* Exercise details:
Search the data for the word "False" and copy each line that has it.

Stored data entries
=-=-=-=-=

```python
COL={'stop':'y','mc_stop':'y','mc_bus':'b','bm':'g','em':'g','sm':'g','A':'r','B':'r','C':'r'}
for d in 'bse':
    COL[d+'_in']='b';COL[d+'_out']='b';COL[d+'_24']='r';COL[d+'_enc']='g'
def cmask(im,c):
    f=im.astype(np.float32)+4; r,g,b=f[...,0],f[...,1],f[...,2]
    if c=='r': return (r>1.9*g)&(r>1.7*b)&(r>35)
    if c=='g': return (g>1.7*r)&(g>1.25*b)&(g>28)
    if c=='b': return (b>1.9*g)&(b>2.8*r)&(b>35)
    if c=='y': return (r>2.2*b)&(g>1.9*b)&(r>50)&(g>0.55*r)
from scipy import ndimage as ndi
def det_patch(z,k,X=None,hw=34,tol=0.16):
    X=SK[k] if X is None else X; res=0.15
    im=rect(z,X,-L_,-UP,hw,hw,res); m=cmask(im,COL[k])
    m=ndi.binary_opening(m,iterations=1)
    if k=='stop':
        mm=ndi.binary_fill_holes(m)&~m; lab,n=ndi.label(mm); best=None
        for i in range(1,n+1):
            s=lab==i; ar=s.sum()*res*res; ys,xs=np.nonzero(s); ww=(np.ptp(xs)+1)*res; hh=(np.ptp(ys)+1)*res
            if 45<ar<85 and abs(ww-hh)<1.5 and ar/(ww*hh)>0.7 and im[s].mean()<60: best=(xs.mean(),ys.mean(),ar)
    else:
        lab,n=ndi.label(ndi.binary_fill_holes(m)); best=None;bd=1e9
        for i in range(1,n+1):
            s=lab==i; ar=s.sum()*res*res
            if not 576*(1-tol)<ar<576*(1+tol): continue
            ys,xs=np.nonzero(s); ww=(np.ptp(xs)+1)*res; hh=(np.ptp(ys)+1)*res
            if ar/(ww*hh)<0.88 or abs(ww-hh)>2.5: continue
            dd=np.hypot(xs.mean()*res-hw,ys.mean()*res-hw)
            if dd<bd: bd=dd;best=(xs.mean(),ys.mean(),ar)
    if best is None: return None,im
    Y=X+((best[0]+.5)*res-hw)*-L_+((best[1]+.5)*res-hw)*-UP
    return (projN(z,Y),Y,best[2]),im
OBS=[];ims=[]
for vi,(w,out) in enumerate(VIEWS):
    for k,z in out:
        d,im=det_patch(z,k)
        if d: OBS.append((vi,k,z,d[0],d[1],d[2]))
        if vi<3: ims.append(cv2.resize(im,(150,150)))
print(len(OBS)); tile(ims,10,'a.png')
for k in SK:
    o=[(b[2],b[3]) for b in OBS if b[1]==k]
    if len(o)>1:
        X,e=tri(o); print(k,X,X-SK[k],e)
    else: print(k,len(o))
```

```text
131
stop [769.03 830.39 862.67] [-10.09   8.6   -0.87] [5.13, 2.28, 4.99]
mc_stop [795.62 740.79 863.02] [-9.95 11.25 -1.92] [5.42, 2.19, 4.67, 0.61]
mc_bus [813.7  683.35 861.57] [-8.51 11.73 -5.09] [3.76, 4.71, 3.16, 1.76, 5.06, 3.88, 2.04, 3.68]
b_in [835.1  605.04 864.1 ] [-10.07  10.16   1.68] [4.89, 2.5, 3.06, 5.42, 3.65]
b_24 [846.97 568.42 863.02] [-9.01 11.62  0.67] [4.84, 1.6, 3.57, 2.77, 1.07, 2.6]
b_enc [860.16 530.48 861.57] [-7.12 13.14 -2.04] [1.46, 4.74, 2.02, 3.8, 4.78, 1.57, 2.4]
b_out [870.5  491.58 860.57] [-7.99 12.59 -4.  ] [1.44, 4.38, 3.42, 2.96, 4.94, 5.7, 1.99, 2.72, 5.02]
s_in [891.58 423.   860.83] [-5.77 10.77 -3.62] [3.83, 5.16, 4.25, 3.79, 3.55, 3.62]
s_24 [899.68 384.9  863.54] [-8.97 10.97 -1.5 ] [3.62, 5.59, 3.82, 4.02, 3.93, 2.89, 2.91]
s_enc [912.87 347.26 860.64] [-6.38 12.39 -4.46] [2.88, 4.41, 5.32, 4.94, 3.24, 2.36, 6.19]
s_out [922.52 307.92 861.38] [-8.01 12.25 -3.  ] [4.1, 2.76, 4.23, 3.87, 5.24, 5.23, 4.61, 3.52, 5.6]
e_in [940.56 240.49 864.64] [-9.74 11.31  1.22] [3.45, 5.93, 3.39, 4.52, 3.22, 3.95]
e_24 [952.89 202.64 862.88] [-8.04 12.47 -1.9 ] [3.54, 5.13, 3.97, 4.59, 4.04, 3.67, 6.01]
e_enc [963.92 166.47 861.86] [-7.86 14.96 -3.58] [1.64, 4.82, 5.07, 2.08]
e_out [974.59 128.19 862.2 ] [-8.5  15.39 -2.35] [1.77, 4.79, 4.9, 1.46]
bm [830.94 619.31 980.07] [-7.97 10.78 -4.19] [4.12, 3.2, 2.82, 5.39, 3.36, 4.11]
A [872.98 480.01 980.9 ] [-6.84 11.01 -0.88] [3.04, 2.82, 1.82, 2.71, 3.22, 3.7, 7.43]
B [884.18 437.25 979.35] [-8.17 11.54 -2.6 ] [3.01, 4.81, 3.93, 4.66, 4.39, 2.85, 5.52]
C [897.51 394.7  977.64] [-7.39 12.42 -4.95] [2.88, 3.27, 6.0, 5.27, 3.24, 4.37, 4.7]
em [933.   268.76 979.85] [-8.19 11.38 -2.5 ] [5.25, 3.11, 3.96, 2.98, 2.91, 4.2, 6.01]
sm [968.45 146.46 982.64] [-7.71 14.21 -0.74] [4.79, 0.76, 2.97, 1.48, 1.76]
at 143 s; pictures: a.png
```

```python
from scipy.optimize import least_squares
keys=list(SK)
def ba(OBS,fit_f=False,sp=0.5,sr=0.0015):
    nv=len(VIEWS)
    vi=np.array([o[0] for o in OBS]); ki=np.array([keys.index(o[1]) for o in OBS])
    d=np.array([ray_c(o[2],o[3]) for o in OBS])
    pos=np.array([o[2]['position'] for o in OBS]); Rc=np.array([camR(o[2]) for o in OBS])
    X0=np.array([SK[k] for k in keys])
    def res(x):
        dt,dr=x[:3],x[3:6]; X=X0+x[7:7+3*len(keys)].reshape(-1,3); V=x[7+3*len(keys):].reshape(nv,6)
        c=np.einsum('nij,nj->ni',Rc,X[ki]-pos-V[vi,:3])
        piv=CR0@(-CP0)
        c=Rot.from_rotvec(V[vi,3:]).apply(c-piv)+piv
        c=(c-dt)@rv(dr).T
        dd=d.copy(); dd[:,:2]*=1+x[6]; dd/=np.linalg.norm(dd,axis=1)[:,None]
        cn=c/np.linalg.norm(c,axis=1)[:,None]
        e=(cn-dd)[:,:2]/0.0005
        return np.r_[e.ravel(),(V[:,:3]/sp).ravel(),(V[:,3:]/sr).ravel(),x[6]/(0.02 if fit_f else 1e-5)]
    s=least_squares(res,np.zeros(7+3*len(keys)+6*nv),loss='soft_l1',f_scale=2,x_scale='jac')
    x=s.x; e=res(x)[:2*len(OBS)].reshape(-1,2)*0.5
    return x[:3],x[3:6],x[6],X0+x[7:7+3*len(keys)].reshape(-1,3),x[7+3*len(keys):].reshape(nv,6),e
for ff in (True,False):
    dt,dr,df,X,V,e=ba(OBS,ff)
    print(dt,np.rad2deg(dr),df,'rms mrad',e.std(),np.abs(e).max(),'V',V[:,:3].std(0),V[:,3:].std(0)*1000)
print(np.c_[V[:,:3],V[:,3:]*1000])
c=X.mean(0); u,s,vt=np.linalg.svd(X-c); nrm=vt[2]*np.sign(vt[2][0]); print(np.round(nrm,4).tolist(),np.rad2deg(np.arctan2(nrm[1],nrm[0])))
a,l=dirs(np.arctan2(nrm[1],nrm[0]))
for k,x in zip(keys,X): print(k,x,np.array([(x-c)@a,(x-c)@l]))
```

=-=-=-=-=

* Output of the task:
def ba(OBS,fit_f=False,sp=0.5,sr=0.0015):
for ff in (True,False):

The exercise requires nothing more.